In the early stages of the project, the development team spent several months trying to document the needs of the customers they thought they wanted. On the contrary, this leads to a false feeling that the development team and the customer think this is the software they will eventually deliver. In addition, only those team members who are required to analyze with customers during the requirements analysis phase are analysts. Developers will not be able to begin work until the analyst believes that the requirements analysis is "done".

This triggers a series of subsequent phenomena:

Developers have to digest and explain the needs of their customers, forming 200 to 300 pages of documents as atomic units.

Even after both parties have "signed" The requirements document, the customer continues to change the requirements. This means that the work of the developer is consistently denied and changed.

This results in the development duration having to be extended beyond the previously scheduled completion date.

The test must wait until all the development work is "done" before the final stage begins. The test was forced to end in haste as the deadline had expired.

Quality is no longer a measure of whether the development software works correctly, but is a measure of how often computing testers and developers interpret requirements in the same way.

The end result is that hundreds of bugs abscond from the development process and eventually appear in front of the customer. Admittedly, bugs are the worst waste because they are the developed state of the wrong needs.
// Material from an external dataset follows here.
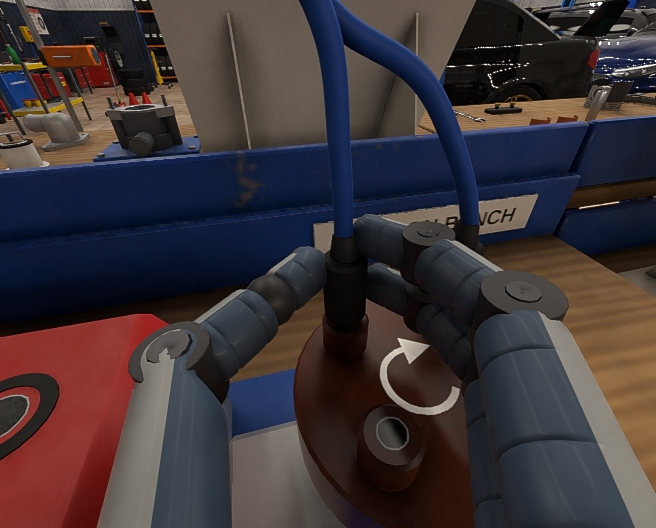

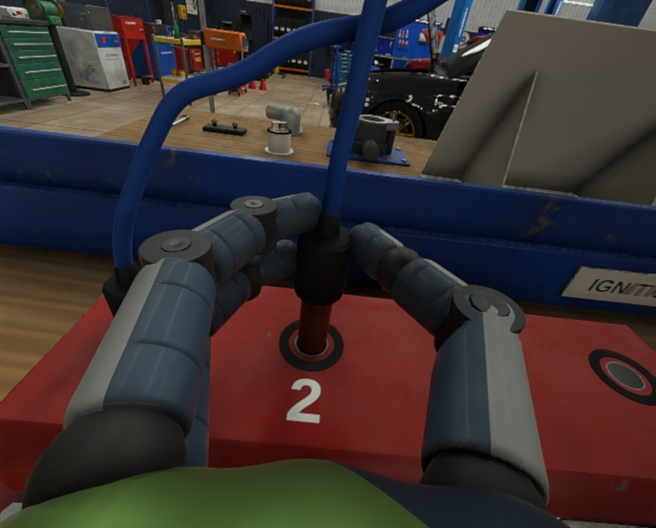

This means that customers spend money to buy the software they develop, and then they (or the team) have to digest the cost of making it work correctly.

Obviously, the way the development team works doesn't put quality first, in fact, it puts the quality at the bottom. Because analysts, developers, and testers are rigidly put into the project, each GU is doing a separate task. They never work together like machines that are integrated together, nor do they feel the responsibility of collaboration and the sense of belonging to the system's quality. Whenever there is a problem, they blame each other. In short, they failed to create and accept such a culture of quality.

The most important decision we have decided to take control of quality is to require the developer to complete the acceptance test of the work item that is being developed before the code is written. This is what people call acceptance test-driven development (acceptance test driven development or short ATDD). With ATDD, we literally put quality first.

The way we use ATDD to fit this project is that we require relevant acceptance tests for each work item in backlog. As a result, requirements that are not covered by code are effectively documented. This also forces testers and developers to have the same understanding of the same starting line before coding begins. The developer's work focused on letting those failed acceptance tests pass. It is important to clarify that the tests are developed based on the work item level, rather than developing a batch of work items at the same time.

This approach radically alters the way that guesswork works, and the code developed is either right or wrong. Tests either pass or fail. It's so simple, it's not right, it's wrong. Since each developer's focus is on only one work item, the number of acceptance tests that a developer needs to understand for a period of time is never too much compared to the previous mode of work to understand the entire analysis document. The status process of the acceptance test is:

Failed. The test failed immediately because the code did not implement the functionality and passed the test.

has been developed. Let the test pass code already written. When the developer implements the code, they confirm the process state.

Pass. The tester confirms that the code that was developed did pass the test.

The positive results of the transformation of product quality have been obtained only by using the ATDD method.

During the first 8 weeks of using ATDD, we turned a document that was not covered by any test document into a project with a full set of tests and Test history documents, guaranteeing the overall quality of the code that was developed.